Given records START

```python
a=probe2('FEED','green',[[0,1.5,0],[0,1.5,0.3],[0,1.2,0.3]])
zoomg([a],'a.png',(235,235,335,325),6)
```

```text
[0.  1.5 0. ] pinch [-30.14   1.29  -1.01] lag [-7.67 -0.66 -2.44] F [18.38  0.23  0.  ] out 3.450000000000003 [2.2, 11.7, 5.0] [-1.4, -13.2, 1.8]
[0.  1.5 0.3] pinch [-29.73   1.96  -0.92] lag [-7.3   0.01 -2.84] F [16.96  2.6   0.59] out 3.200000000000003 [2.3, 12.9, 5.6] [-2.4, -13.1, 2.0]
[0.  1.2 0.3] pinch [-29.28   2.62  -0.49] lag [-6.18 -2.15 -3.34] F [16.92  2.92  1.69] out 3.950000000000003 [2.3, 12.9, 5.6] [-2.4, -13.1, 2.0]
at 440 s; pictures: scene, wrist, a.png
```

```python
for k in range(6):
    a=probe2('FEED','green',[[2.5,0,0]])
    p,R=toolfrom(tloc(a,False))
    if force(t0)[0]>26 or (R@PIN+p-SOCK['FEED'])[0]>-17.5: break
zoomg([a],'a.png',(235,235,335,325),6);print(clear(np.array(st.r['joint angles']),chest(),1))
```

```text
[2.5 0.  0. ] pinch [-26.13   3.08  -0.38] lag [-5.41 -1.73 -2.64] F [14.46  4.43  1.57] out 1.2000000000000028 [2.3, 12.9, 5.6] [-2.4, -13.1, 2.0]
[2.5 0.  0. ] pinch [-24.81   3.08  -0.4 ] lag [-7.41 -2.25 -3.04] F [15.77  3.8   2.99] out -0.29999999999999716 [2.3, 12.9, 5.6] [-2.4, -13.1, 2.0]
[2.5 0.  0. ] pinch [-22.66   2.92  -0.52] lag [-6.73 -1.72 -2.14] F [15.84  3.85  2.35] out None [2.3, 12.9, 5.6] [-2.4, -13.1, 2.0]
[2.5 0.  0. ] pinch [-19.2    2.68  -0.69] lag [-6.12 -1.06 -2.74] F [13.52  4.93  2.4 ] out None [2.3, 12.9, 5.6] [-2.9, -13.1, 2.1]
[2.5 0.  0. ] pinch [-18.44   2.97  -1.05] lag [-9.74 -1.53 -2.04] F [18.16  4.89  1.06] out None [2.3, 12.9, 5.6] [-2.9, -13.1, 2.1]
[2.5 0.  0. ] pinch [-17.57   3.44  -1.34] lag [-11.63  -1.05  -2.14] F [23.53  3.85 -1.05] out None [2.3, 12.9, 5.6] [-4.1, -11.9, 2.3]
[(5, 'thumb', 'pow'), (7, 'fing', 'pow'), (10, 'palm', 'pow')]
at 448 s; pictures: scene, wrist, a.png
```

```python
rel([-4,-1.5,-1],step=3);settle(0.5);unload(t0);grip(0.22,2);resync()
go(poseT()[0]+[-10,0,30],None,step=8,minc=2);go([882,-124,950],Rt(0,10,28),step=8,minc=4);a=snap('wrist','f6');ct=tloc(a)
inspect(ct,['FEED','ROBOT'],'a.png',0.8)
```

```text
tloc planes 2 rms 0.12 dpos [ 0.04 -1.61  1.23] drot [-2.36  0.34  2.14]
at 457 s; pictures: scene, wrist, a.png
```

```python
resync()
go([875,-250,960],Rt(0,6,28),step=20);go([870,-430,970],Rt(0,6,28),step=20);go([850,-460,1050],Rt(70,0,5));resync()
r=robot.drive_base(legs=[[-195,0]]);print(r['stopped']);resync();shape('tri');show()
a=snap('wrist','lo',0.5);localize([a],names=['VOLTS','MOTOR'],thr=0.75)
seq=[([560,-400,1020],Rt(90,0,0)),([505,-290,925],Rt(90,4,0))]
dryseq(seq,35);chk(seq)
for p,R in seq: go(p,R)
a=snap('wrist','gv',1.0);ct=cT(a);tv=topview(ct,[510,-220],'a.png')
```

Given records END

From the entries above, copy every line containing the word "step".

rel([-4,-1.5,-1],step=3);settle(0.5);unload(t0);grip(0.22,2);resync()
go(poseT()[0]+[-10,0,30],None,step=8,minc=2);go([882,-124,950],Rt(0,10,28),step=8,minc=4);a=snap('wrist','f6');ct=tloc(a)
go([875,-250,960],Rt(0,6,28),step=20);go([870,-430,970],Rt(0,6,28),step=20);go([850,-460,1050],Rt(70,0,5));resync()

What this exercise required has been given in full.